サクがゆっくり上下に手を揺らすと、下ムキになったイタチの顔も動くが、自らの意志で動き出す素振りはない。それどころか両手を挙げたような"開き"状態で、幸せそうな顔で目を瞑ったまま、ふにゃふにゃ口を動かしている。
「この動きをゆりかごとでも思っているんでしょう。こいつはいいんです、それより姫様……。注意事項、絶対守って下さいよ? ……こういうこと、絶対他の"男"にさせないで下さいよ。させたら、遠くから俺、お仕置きしますからね?」
ちゅっちゅっと首筋に熱い唇を落としてくるサクに、くらくらしてそのまま前のめりに崩れてしまいそうになるのを我慢しながら、やや上擦った声で平静さを装ってユウナは答える。
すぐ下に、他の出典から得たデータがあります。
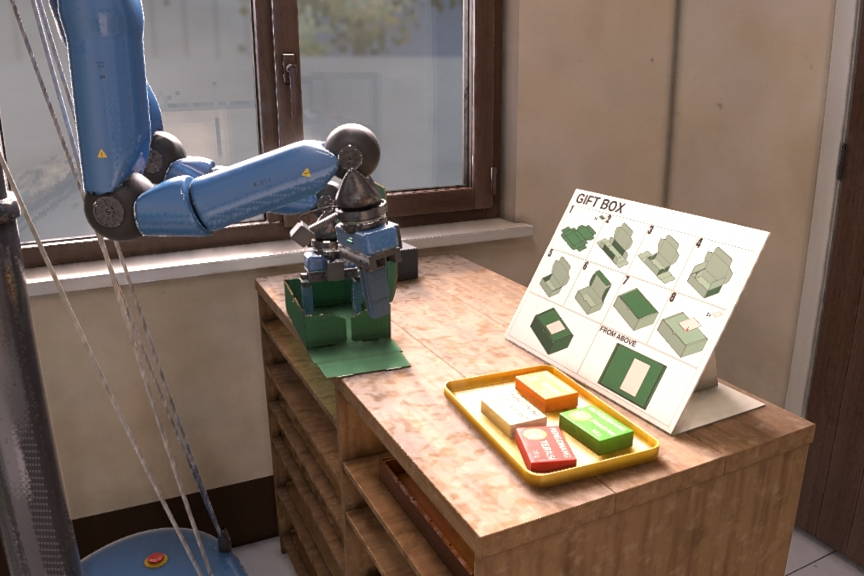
「わ、わかったから! あたしだって、さ、寂しいけれど…、だけど今までだって、そうだ、サクが武官になったばかりで、ハンと一緒に遠征行って長く会わなかった時があったでしょう? あの時だってあたし、サクがいなくても、リュ……」
「………」
言葉をきったユウナはバツの悪い顔をした。サクが聞き返さないのは、過去何度もこの話をサクにしたからだ。
――サクがいなくなって寂しいだろうって、ずっとリュカが傍に居てくれたの。リュカと一緒に、サクの帰りを待ってたのよ?